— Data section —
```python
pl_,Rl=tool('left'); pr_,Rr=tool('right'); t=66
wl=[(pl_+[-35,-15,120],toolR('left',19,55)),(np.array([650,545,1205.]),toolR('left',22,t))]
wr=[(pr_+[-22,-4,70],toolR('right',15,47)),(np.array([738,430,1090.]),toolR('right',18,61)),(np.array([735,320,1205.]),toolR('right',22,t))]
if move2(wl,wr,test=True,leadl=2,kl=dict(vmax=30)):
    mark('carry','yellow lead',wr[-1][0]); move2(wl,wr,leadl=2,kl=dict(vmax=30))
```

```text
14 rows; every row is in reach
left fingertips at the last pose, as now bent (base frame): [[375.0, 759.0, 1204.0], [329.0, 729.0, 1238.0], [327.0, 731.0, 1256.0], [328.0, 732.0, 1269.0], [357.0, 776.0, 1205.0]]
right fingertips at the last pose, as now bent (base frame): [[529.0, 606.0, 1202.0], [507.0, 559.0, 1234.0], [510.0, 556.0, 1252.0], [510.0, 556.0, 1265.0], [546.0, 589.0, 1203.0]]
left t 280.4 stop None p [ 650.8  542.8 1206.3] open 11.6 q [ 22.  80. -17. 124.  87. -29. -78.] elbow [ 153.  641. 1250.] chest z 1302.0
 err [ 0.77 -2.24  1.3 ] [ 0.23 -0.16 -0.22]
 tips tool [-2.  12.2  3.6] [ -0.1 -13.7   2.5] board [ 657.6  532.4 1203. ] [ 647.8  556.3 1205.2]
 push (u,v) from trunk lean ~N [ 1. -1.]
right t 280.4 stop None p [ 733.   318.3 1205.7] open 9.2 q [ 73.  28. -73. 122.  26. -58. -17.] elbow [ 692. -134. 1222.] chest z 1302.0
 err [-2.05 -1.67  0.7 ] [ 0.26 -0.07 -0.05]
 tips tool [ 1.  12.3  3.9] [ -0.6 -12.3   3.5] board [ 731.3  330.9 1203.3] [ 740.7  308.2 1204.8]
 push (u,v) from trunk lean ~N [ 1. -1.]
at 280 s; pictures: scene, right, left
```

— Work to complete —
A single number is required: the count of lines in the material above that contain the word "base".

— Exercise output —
2